New Market Model

Over recent years, the European securities markets and the business model that participant banks have been using has undergone radical change, both from regulation e.g. MiFID and also over recent months through market conditions and rapid consolidation. MPI have strong experince of working on projects in this area and developing solutions to address the markets changing needs.

MiFID - an example of change
The Markets in Financial Instruments Directive (MiFID) is European Union legislation that applies across all member states introduced on 1st November 2007. Its objective is to create a single pan-European regulatory regime for investment services, by abolishing practices such as “concentration rules” that, in certain countries, require that all equity business is conducted on exchange, and requires Our experience with MiFID Changeschanges to client classification and protection, trade execution and pre and post trade transparency mainly but not solely in the Equity market.

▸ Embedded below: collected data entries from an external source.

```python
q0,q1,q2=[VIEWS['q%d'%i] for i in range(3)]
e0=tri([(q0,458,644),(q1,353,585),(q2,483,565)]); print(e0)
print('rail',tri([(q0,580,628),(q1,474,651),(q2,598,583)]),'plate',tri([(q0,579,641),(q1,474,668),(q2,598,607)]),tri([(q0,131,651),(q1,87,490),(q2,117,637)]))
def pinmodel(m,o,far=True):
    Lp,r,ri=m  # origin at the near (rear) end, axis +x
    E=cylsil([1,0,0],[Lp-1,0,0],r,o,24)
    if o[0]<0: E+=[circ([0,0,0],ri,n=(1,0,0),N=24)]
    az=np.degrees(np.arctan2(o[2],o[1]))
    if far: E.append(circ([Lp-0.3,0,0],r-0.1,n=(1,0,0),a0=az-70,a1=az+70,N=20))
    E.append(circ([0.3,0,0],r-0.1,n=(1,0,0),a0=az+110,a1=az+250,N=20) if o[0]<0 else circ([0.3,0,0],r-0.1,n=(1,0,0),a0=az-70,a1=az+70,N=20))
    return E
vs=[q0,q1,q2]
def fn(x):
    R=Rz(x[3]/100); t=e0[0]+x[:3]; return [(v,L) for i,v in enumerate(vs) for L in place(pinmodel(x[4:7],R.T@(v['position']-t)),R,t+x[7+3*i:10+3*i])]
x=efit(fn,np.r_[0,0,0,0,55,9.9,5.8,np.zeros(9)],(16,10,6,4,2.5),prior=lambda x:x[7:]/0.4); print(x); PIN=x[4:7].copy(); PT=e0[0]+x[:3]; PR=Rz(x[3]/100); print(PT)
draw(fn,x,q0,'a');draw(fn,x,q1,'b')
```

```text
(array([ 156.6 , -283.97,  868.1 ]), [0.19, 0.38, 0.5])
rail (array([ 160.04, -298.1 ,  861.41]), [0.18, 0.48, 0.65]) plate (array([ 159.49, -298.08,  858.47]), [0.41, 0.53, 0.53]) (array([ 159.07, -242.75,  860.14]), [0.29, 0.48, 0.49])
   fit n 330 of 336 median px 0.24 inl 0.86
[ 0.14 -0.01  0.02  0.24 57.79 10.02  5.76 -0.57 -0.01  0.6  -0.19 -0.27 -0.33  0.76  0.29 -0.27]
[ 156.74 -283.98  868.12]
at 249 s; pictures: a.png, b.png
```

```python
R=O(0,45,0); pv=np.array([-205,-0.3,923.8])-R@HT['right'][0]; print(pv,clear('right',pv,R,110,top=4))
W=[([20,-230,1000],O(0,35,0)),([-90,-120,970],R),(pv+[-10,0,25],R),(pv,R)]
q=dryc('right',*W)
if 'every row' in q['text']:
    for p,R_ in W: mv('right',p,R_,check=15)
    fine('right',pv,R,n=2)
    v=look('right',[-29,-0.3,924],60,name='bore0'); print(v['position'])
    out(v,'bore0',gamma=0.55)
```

We have completed the Programme Management of a significant banks MiFID programme and have done work involving order management systems such as Fidessa. We have also completed a number of thought leadership projects, helped set up a MiFID “think tank”. Out of this wealth of experience we have a specific MiFID offering which we are actively marketing to banks.

What changes must investment firms implement?
Client Classification - In line with regulator guidelines, investment firms will recategorise all their clients into one of three categories - retail, professional and eligible counterparty. Each has different levels of protection with retail having the most and eligible counterparty the least. The classification also has significant impact on the suitability and appropriateness checks that need to be made before dealing in more complex products, in particular with retail clients. Most institutional firms are opting for professional status so they benefit from "best execution protection".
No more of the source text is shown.